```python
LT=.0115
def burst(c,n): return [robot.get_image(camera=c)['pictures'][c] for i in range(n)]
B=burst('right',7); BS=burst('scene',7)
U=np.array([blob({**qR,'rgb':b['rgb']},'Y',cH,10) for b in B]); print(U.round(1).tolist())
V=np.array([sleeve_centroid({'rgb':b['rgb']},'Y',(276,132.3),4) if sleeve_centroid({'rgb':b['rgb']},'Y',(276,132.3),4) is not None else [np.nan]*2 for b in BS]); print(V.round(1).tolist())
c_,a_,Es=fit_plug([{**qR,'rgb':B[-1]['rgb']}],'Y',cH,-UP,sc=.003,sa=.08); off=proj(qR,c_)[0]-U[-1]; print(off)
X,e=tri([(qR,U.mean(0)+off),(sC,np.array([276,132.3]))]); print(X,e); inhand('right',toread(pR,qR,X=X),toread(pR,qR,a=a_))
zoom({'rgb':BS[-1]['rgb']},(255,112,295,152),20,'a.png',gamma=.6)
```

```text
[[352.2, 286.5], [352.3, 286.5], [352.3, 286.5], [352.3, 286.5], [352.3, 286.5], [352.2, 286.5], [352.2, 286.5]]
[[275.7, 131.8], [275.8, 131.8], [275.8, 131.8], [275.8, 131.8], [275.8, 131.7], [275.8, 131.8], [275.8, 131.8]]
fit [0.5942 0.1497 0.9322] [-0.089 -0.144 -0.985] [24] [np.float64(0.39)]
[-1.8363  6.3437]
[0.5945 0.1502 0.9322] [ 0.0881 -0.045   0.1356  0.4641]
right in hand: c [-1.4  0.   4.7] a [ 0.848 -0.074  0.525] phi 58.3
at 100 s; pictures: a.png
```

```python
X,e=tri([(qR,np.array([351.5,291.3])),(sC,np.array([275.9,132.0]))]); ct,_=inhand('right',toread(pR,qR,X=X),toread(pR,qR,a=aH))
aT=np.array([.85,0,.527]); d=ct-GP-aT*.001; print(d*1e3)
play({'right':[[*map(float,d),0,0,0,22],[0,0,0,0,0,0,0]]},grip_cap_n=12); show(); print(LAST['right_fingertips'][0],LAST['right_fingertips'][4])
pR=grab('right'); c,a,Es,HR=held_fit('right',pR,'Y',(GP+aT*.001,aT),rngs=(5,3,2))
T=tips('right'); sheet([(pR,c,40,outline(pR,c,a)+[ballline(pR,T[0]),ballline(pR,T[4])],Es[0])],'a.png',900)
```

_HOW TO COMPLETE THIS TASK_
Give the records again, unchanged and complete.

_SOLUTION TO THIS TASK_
```python
LT=.0115
def burst(c,n): return [robot.get_image(camera=c)['pictures'][c] for i in range(n)]
B=burst('right',7); BS=burst('scene',7)
U=np.array([blob({**qR,'rgb':b['rgb']},'Y',cH,10) for b in B]); print(U.round(1).tolist())
V=np.array([sleeve_centroid({'rgb':b['rgb']},'Y',(276,132.3),4) if sleeve_centroid({'rgb':b['rgb']},'Y',(276,132.3),4) is not None else [np.nan]*2 for b in BS]); print(V.round(1).tolist())
c_,a_,Es=fit_plug([{**qR,'rgb':B[-1]['rgb']}],'Y',cH,-UP,sc=.003,sa=.08); off=proj(qR,c_)[0]-U[-1]; print(off)
X,e=tri([(qR,U.mean(0)+off),(sC,np.array([276,132.3]))]); print(X,e); inhand('right',toread(pR,qR,X=X),toread(pR,qR,a=a_))
zoom({'rgb':BS[-1]['rgb']},(255,112,295,152),20,'a.png',gamma=.6)
```

```text
[[352.2, 286.5], [352.3, 286.5], [352.3, 286.5], [352.3, 286.5], [352.3, 286.5], [352.2, 286.5], [352.2, 286.5]]
[[275.7, 131.8], [275.8, 131.8], [275.8, 131.8], [275.8, 131.8], [275.8, 131.7], [275.8, 131.8], [275.8, 131.8]]
fit [0.5942 0.1497 0.9322] [-0.089 -0.144 -0.985] [24] [np.float64(0.39)]
[-1.8363  6.3437]
[0.5945 0.1502 0.9322] [ 0.0881 -0.045   0.1356  0.4641]
right in hand: c [-1.4  0.   4.7] a [ 0.848 -0.074  0.525] phi 58.3
at 100 s; pictures: a.png
```

```python
X,e=tri([(qR,np.array([351.5,291.3])),(sC,np.array([275.9,132.0]))]); ct,_=inhand('right',toread(pR,qR,X=X),toread(pR,qR,a=aH))
aT=np.array([.85,0,.527]); d=ct-GP-aT*.001; print(d*1e3)
play({'right':[[*map(float,d),0,0,0,22],[0,0,0,0,0,0,0]]},grip_cap_n=12); show(); print(LAST['right_fingertips'][0],LAST['right_fingertips'][4])
pR=grab('right'); c,a,Es,HR=held_fit('right',pR,'Y',(GP+aT*.001,aT),rngs=(5,3,2))
T=tips('right'); sheet([(pR,c,40,outline(pR,c,a)+[ballline(pR,T[0]),ballline(pR,T[4])],Es[0])],'a.png',900)
```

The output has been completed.